STHIRA AND SUKHA
Every Yoga pose and movement is an opportunity to create a greater relationship with yourself, and to guide your students towards doing the same. It is important to note that the postures will be different for every student due to the amazing variety of movement potential each individual has.
As an instructor, you have the opportunity to see the characteristics of the student’s body structure and make a guided decision towards a posture that is beneficial for them. Also, it is important for the student to intentionally bring awareness into their own mind so they can develop movement leadership, somatic longevity, and mental flexibility as well.
There are two general guidelines that students can follow during their own introspection of the posture experience: Sthira and Sukha.
Sthira and Sukha are two Sanskrit concepts from The Yoga Sutras of Patanjali.
In Sutra 2.46, it states “Asana (posture) is a steady, comfortable posture.”
Sthira is a Sanskrit word that means to have steadiness and stability.
Sukha is a Sanskrit word that means “with ease and comfort.”
Yoga postures must be both steady and comfortable, then the student has earned success within the posture. This is important because it allows students to tune into the present moment of sensation within their body, and gives them the opportunity to become capable of directing their movement in the direction they know will be best.

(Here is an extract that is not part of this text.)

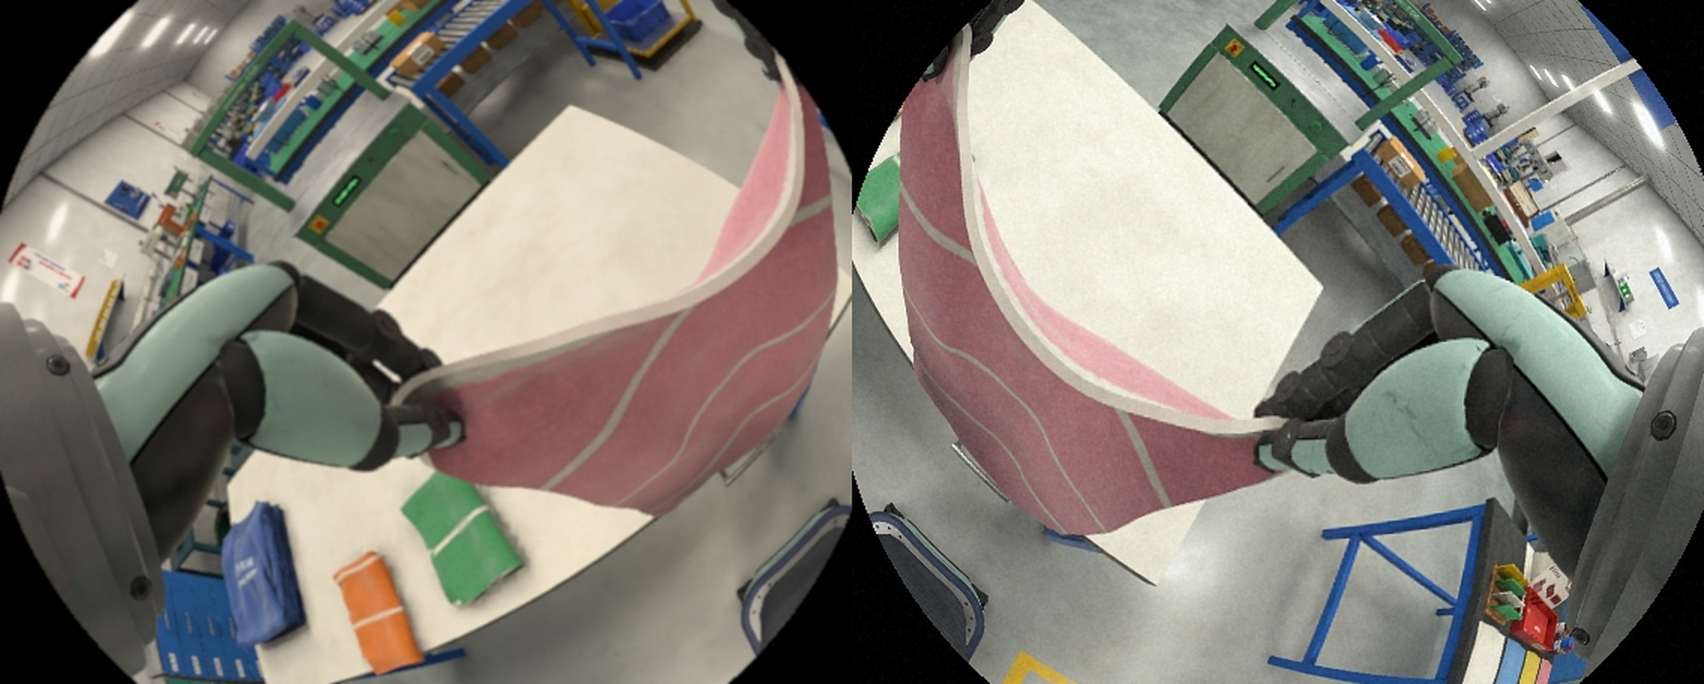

Steadiness and stability in a posture represent a strong neuromuscular connection and ability to engage and strengthen the tissue used in a movement, contributing to the overall functional foundation of their body mechanics.

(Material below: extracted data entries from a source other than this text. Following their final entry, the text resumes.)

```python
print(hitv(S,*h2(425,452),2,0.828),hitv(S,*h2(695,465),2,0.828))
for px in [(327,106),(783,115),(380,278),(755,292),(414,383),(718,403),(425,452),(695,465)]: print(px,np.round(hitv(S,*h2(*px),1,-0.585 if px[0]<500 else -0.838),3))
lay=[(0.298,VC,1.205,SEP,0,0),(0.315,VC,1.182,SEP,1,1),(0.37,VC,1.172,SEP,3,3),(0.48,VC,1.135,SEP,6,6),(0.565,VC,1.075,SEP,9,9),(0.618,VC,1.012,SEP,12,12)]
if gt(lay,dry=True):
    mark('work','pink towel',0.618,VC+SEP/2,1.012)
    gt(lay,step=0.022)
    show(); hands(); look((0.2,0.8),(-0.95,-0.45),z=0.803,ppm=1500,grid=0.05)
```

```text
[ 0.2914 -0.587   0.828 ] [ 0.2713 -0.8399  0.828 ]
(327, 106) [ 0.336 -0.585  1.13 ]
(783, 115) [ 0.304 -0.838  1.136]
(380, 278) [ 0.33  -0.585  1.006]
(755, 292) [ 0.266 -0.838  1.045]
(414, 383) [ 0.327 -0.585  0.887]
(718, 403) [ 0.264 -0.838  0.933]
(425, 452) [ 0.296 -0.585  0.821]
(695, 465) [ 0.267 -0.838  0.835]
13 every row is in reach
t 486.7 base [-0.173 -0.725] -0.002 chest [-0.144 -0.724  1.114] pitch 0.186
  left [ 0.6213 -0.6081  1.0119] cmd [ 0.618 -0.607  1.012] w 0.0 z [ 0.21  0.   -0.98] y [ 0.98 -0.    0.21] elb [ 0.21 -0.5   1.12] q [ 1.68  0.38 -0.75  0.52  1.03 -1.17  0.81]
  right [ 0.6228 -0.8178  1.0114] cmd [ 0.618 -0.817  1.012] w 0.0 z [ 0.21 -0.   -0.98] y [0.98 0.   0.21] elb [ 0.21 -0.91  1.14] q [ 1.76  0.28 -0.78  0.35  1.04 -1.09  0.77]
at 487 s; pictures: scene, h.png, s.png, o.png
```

Additionally, comfort and ease in a posture represent the mental aspect and ability to stay focused and in a balanced state, not overly controlled by emotions.
Sthira and Sukha can be applied as guidelines for the student to understand their experience of the posture.
By using verbal cues guiding toward both Sthira and Sukha, you can direct your students to help transform their Yoga practice towards one with more introspection and speculation.
If there is discomfort or panic in a posture, it could be a somatic communication of a range of motion not currently accepted by the student’s nervous system, and moving into a more comfortable, neutral posture will be a good idea!
The outcome is for your students to move (quite literally) towards their goals, and by increasing their own personal body experience and awareness, they will earn knowledge that will allow them to continue on the path of those goals.